Egg Collusion Is Not New – And That Fuels Public Anger

This controversy hits a nerve because it fits a long pattern. Over the last two decades, United States egg producers have faced a string of antitrust cases accusing them of rigging prices. Reuters reports that, starting in late 2025, multiple class actions targeted major egg companies and Urner Barry, claiming coordinated price-fixing that cost retailers and shoppers hundreds of millions of dollars. Those cases say producers used their power over price reporting systems to keep egg prices high even as feed and fuel costs fell.

Courts and juries have already found some egg producers liable in earlier periods. In one case covering the 2000s, a federal jury in Illinois decided in 2023 that Cal-Maine, Rose Acre Farms, United Egg Producers, and United States Egg Marketers took steps to limit egg supply and drive up prices. The jury awarded $17.7 million to food giants like Kraft, Kellogg, General Mills, and Nestlé, a number that can be tripled under antitrust law to more than $53 million. Separate litigation over processed egg products also describes alleged schemes like early hen slaughter, “emergency” flock cuts, and exporting eggs at a loss to shrink domestic supply and raise prices.

What This Means For Ordinary Americans

For many Americans across the political spectrum, this case reinforces a growing belief that the system favors big players over regular people.

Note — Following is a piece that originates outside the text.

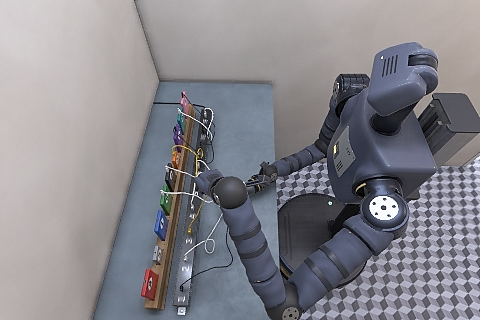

On one side, federal and state officials get to say they “did something” about high egg prices and corporate collusion, especially after years of painful inflation. On the other side, large producers avoid a trial, admit no wrongdoing, pay a relatively small sum compared with years of egg profits, and continue to operate under new rules they helped negotiate. That looks less like strict justice and more like a managed compromise that lets everyone at the top move on.

Consumers are left unsure whether they were cheated and by how much, because the detailed evidence behind the DOJ’s claims—internal emails, bid logs, and witness testimony—has not been fully aired in open court yet. A major class-action case in Indiana, King Kullen Grocery Co. v. Cal-Maine Foods, Inc., et al., is still pending and may reveal more about how industry benchmarks and “competitively sensitive” information were allegedly shared. The 60-day comment period also gives citizens a rare chance to weigh in, but that process is complex and often dominated by lawyers and trade groups. Many readers will see the headline numbers, remember the months when a simple carton of eggs felt like a luxury item, and wonder if powerful interests once again turned everyday hardship into private profit.